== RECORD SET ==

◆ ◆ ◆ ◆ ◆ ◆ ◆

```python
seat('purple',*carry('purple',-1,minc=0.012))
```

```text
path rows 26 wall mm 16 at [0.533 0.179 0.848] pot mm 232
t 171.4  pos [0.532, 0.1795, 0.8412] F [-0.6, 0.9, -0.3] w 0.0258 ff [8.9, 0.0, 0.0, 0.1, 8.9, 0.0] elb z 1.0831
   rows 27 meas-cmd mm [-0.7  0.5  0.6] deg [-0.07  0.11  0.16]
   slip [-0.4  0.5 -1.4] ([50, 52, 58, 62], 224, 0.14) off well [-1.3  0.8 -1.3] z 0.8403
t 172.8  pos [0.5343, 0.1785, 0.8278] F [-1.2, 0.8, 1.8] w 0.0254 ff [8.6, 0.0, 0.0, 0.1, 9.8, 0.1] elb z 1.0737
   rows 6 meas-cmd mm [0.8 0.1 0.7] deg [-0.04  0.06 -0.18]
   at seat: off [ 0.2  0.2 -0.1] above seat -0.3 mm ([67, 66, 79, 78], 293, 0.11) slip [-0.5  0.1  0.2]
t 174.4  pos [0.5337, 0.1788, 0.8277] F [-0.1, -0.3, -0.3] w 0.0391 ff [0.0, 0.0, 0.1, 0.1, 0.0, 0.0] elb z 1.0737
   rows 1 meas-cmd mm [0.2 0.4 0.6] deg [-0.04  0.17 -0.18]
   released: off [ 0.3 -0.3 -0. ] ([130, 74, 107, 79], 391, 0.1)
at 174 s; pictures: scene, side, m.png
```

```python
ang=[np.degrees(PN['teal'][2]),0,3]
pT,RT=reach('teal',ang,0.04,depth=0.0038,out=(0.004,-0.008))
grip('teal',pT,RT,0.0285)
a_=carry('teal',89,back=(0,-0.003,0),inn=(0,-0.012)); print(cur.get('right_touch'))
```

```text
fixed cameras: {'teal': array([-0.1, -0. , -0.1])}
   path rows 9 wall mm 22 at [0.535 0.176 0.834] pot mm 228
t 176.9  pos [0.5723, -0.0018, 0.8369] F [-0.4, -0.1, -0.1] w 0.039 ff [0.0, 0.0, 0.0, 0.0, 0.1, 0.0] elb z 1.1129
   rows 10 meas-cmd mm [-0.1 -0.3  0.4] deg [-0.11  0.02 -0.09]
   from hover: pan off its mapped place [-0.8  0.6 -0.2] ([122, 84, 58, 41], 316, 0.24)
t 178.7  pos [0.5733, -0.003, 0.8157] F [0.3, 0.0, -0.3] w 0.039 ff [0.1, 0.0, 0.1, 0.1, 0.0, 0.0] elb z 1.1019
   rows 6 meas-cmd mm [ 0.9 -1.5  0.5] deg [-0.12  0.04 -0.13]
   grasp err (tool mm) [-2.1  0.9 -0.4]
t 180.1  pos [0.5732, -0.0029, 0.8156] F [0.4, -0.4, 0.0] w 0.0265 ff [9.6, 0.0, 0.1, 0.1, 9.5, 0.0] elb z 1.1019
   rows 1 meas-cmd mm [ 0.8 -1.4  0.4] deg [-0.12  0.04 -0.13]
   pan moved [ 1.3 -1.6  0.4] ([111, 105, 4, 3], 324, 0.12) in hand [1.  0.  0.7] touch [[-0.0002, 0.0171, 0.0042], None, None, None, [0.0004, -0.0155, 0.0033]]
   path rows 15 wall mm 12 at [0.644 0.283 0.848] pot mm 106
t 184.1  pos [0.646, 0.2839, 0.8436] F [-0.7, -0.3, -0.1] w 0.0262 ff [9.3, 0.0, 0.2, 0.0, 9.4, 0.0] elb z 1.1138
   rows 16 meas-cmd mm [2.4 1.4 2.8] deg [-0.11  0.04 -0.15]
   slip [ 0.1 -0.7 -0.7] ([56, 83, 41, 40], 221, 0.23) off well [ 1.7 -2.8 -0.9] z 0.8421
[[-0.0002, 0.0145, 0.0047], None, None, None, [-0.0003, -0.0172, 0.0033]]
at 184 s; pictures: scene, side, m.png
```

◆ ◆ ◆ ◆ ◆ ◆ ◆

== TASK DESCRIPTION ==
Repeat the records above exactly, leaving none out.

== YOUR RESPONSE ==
```python
seat('purple',*carry('purple',-1,minc=0.012))
```

```text
path rows 26 wall mm 16 at [0.533 0.179 0.848] pot mm 232
t 171.4  pos [0.532, 0.1795, 0.8412] F [-0.6, 0.9, -0.3] w 0.0258 ff [8.9, 0.0, 0.0, 0.1, 8.9, 0.0] elb z 1.0831
   rows 27 meas-cmd mm [-0.7  0.5  0.6] deg [-0.07  0.11  0.16]
   slip [-0.4  0.5 -1.4] ([50, 52, 58, 62], 224, 0.14) off well [-1.3  0.8 -1.3] z 0.8403
t 172.8  pos [0.5343, 0.1785, 0.8278] F [-1.2, 0.8, 1.8] w 0.0254 ff [8.6, 0.0, 0.0, 0.1, 9.8, 0.1] elb z 1.0737
   rows 6 meas-cmd mm [0.8 0.1 0.7] deg [-0.04  0.06 -0.18]
   at seat: off [ 0.2  0.2 -0.1] above seat -0.3 mm ([67, 66, 79, 78], 293, 0.11) slip [-0.5  0.1  0.2]
t 174.4  pos [0.5337, 0.1788, 0.8277] F [-0.1, -0.3, -0.3] w 0.0391 ff [0.0, 0.0, 0.1, 0.1, 0.0, 0.0] elb z 1.0737
   rows 1 meas-cmd mm [0.2 0.4 0.6] deg [-0.04  0.17 -0.18]
   released: off [ 0.3 -0.3 -0. ] ([130, 74, 107, 79], 391, 0.1)
at 174 s; pictures: scene, side, m.png
```

```python
ang=[np.degrees(PN['teal'][2]),0,3]
pT,RT=reach('teal',ang,0.04,depth=0.0038,out=(0.004,-0.008))
grip('teal',pT,RT,0.0285)
a_=carry('teal',89,back=(0,-0.003,0),inn=(0,-0.012)); print(cur.get('right_touch'))
```

```text
fixed cameras: {'teal': array([-0.1, -0. , -0.1])}
   path rows 9 wall mm 22 at [0.535 0.176 0.834] pot mm 228
t 176.9  pos [0.5723, -0.0018, 0.8369] F [-0.4, -0.1, -0.1] w 0.039 ff [0.0, 0.0, 0.0, 0.0, 0.1, 0.0] elb z 1.1129
   rows 10 meas-cmd mm [-0.1 -0.3  0.4] deg [-0.11  0.02 -0.09]
   from hover: pan off its mapped place [-0.8  0.6 -0.2] ([122, 84, 58, 41], 316, 0.24)
t 178.7  pos [0.5733, -0.003, 0.8157] F [0.3, 0.0, -0.3] w 0.039 ff [0.1, 0.0, 0.1, 0.1, 0.0, 0.0] elb z 1.1019
   rows 6 meas-cmd mm [ 0.9 -1.5  0.5] deg [-0.12  0.04 -0.13]
   grasp err (tool mm) [-2.1  0.9 -0.4]
t 180.1  pos [0.5732, -0.0029, 0.8156] F [0.4, -0.4, 0.0] w 0.0265 ff [9.6, 0.0, 0.1, 0.1, 9.5, 0.0] elb z 1.1019
   rows 1 meas-cmd mm [ 0.8 -1.4  0.4] deg [-0.12  0.04 -0.13]
   pan moved [ 1.3 -1.6  0.4] ([111, 105, 4, 3], 324, 0.12) in hand [1.  0.  0.7] touch [[-0.0002, 0.0171, 0.0042], None, None, None, [0.0004, -0.0155, 0.0033]]
   path rows 15 wall mm 12 at [0.644 0.283 0.848] pot mm 106
t 184.1  pos [0.646, 0.2839, 0.8436] F [-0.7, -0.3, -0.1] w 0.0262 ff [9.3, 0.0, 0.2, 0.0, 9.4, 0.0] elb z 1.1138
   rows 16 meas-cmd mm [2.4 1.4 2.8] deg [-0.11  0.04 -0.15]
   slip [ 0.1 -0.7 -0.7] ([56, 83, 41, 40], 221, 0.23) off well [ 1.7 -2.8 -0.9] z 0.8421
[[-0.0002, 0.0145, 0.0047], None, None, None, [-0.0003, -0.0172, 0.0033]]
at 184 s; pictures: scene, side, m.png
```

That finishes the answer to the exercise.